Updated on 2024-12-13 GMT+08:00

FlinkServer Job Restart Policies

Flink supports different restart policies to control whether and how to restart a job when a fault occurs. If no restart policy is specified, the cluster uses the default restart policy. You can also specify a restart policy when submitting a job. For details about how to configure such a policy on the job development page of MRS 3.1.0 or later, see Creating a FlinkServer Job.

The restart policy can be specified by configuring the restart-strategy parameter in the Flink configuration file Client installation directory/Flink/flink/conf/flink-conf.yaml or can be dynamically specified in the application code. The configuration takes effect globally. Restart policies include failure-rate and the following two default policies:

  • No restart: If CheckPoint is not enabled, this policy is used by default.
  • Fixed-delay: If CheckPoint is enabled but no restart policy is configured, this policy is used by default.

No restart Policy

When a fault occurs, the job fails and does not attempt to restart.

Configure the parameter as follows:

restart-strategy: none

fixed-delay Policy

When a fault occurs, the job attempts to restart for a fixed number of times. If the number of attempts exceeds the times you specified, the job fails. The restart policy waits for a fixed period of time between two consecutive restart attempts.

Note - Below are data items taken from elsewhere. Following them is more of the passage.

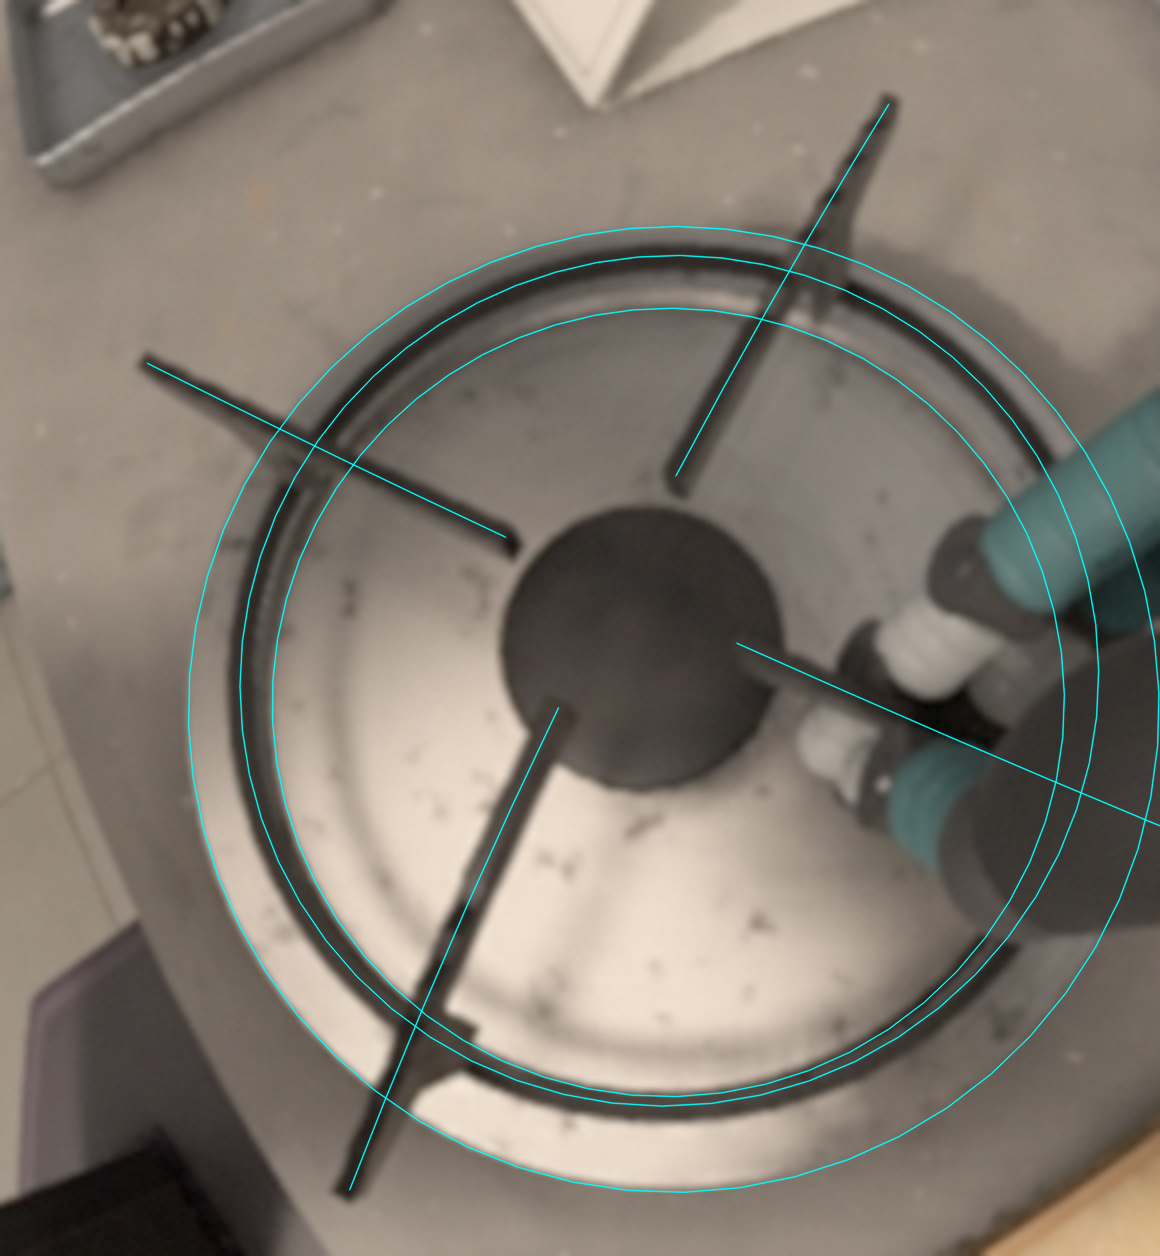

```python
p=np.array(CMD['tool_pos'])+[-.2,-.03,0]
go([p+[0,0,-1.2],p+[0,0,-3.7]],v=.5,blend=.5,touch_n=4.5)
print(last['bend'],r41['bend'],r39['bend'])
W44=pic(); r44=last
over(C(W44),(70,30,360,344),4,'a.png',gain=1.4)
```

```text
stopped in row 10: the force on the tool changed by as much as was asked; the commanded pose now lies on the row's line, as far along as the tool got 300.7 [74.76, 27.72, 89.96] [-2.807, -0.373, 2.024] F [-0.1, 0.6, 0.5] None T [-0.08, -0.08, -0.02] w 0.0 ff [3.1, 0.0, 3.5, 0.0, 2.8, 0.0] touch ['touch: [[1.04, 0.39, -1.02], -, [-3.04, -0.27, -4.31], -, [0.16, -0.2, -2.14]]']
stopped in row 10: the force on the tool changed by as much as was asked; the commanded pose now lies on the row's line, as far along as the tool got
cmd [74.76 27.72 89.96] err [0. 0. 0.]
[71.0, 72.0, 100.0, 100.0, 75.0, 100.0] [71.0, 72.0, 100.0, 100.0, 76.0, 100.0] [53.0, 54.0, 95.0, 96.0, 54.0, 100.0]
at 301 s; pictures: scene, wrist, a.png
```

In the following example, a job fails if the job attempts to restart for three times at an interval of 10 seconds. Configure the parameters as follows:

restart-strategy: fixed-delay
restart-strategy.fixed-delay.attempts: 3
restart-strategy.fixed-delay.delay: 10 s

failure-rate Policy

When a job fails, the job restarts directly. If the failure rate exceeds the value you configured, the job is considered as failed. The restart policy waits for a fixed period of time between two consecutive restart attempts.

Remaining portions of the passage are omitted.